STM32 Development

For those interested here is a rough outline of my STM32 development plan

STM32

Goals of the project:

  • Higher resolution 12 bit ADCs
  • Higher sampling rate
  • Continuous sampling on all Voltage and Current channels
  • Shield/extension design
  • RaspberryPi core, local datastorage, visualisation
  • Learning resources on the STM32 platform to enable modification & customisation.

Steps:

  1. Work through STM32 power supply, clock, programming sub circuits, check understanding, component sourcing. Put together base board design (equivalent of a STM blue pill, or Ken’s ARMIGO) potentially with a couple of CT and ACAC sensor inputs for initial testing.

  2. Filter design for CT and ACAC voltage input circuits.

  3. Construct 3D model of enclosure options, visualise different stacking design options, connectors, raspberrypi location. Ease of manufacture & assembly.

  4. Verify MBUS reader running on STM32 alongside energy monitoring code.

  5. Understand @dBC one wire code and timing implications.

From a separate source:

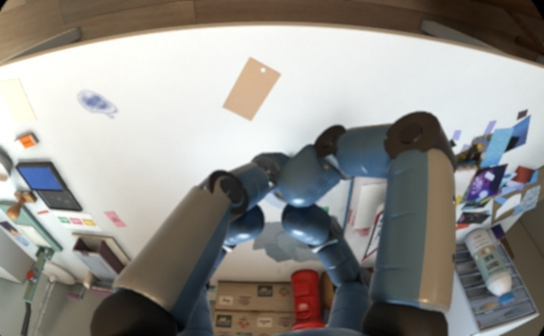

  6. Review base-board feature requirements:

    • STM32 core and pin count
    • Number of CT sensor inputs
    • CT sensor mapping to ADC channels
      sequential vs parallel sampling capabilities.
    • Number of ACAC Voltage inputs
    • DS18B20, pulse counting connector types and numbers.
    • MBUS
    • RaspberryPi connector and mounting
    • ESP8266 on board
    • RFM69 support
    • RTC
    • Display & push button

Evaluate cost implications of including on board vs requiring shield additions for items such as MBUS, RFM69 & ESP8266.

  1. Create PCB layout for first hardware design. Get prototypes, testing, fix issues, EMC prelim, design iteration and revaluation of next steps from this point.

I will keep updating as this progresses. This is work I’m doing alongside emoncms and emoncms.org development and so development will be a little discontinuous at times.